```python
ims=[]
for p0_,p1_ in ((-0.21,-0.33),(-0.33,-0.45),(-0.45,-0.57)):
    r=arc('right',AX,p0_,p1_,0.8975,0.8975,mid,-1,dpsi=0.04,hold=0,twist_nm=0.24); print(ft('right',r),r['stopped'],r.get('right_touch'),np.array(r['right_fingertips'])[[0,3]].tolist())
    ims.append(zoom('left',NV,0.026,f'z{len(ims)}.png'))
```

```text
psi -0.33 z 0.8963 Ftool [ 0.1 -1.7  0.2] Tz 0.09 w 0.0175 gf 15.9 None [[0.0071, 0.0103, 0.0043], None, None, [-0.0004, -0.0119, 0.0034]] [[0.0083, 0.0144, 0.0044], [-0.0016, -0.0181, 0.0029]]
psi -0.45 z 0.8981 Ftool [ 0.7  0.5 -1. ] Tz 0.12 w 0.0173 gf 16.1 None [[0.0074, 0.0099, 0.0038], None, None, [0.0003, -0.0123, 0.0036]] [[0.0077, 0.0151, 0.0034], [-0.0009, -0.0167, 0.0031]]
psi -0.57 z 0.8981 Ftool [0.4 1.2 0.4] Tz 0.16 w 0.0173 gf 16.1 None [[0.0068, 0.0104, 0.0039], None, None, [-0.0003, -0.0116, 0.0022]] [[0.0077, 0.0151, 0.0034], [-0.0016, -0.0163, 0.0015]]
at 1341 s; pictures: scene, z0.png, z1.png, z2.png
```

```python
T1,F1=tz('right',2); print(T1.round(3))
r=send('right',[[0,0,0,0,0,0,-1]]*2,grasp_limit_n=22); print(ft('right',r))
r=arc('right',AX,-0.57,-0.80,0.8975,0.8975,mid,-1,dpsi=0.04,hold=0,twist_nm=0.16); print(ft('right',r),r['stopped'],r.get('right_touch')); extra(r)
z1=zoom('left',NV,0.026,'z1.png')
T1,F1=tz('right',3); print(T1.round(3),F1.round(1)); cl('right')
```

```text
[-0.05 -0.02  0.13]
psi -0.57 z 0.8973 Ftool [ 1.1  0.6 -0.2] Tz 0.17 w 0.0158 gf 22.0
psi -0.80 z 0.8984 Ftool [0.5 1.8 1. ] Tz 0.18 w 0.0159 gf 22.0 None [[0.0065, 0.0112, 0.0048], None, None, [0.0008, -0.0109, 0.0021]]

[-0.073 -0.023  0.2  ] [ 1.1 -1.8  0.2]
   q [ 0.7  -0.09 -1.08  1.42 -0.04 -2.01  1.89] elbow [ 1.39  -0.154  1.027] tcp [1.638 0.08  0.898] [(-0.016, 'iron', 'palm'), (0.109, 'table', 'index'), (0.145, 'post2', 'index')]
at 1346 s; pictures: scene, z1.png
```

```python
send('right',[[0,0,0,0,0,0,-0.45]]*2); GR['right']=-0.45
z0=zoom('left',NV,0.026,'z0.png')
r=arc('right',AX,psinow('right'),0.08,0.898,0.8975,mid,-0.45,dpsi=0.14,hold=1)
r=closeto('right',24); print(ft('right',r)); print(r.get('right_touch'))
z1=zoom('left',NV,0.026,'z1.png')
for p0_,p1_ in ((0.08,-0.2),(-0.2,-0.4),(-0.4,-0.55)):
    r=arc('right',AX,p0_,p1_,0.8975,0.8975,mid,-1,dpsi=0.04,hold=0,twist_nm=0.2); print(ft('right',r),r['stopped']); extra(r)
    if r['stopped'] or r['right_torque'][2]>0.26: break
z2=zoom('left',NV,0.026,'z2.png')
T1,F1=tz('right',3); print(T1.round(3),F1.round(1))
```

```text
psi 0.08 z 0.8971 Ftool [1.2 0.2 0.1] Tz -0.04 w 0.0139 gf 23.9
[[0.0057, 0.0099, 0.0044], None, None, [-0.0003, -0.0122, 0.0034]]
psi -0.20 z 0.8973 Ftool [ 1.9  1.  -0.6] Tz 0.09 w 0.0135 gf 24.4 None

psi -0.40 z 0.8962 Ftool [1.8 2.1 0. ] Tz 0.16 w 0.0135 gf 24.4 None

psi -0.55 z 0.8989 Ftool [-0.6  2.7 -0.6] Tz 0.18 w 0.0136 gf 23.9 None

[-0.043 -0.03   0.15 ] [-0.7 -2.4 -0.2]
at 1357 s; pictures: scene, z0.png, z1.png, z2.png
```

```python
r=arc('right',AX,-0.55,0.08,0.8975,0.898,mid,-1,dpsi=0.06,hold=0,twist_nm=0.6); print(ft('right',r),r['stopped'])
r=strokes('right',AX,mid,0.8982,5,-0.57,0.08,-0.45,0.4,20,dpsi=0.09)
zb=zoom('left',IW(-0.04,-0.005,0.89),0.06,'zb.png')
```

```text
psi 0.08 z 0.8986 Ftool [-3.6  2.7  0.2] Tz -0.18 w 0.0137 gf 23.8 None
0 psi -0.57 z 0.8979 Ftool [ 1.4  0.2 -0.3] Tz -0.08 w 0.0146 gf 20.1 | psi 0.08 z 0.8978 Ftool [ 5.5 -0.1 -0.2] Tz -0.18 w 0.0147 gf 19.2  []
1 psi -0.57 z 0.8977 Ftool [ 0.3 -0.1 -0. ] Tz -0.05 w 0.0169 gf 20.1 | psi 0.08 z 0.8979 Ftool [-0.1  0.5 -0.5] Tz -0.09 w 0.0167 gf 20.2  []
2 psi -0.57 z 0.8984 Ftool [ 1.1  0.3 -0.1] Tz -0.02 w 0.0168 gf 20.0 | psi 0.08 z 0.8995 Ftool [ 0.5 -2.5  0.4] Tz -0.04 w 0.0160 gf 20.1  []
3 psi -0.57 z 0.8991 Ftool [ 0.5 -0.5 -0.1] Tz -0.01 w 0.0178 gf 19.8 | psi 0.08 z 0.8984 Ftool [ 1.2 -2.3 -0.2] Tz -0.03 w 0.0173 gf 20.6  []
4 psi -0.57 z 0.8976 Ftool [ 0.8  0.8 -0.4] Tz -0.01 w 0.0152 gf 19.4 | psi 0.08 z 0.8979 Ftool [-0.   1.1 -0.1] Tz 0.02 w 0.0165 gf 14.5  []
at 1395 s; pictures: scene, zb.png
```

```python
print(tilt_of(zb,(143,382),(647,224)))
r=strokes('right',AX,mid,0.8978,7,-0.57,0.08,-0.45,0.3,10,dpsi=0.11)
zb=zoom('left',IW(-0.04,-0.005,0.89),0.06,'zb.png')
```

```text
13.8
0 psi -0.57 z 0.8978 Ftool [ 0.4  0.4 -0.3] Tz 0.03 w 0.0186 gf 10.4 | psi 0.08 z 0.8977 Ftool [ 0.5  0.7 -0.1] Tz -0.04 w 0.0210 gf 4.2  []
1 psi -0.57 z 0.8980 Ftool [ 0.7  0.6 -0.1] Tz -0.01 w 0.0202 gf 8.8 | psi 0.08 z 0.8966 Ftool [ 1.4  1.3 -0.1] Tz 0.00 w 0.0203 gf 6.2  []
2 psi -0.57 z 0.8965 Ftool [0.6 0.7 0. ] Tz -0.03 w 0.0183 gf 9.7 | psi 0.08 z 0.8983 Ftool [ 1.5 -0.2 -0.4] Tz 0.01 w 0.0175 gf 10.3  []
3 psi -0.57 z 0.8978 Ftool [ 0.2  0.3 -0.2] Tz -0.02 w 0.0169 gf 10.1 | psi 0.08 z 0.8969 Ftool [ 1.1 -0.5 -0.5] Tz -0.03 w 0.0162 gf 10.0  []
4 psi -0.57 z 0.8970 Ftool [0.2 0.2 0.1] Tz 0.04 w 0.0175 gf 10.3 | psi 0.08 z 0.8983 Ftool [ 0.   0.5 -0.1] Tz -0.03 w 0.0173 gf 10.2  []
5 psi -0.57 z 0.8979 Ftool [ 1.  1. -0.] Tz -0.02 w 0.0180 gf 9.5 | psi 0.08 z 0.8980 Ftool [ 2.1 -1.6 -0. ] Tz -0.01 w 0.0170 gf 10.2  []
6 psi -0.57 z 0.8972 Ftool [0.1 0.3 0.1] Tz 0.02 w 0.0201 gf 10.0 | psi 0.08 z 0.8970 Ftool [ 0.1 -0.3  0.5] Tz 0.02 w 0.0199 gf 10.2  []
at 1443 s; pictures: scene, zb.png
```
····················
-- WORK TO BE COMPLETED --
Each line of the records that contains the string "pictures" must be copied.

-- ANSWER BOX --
at 1341 s; pictures: scene, z0.png, z1.png, z2.png
at 1346 s; pictures: scene, z1.png
at 1357 s; pictures: scene, z0.png, z1.png, z2.png
at 1395 s; pictures: scene, zb.png
at 1443 s; pictures: scene, zb.png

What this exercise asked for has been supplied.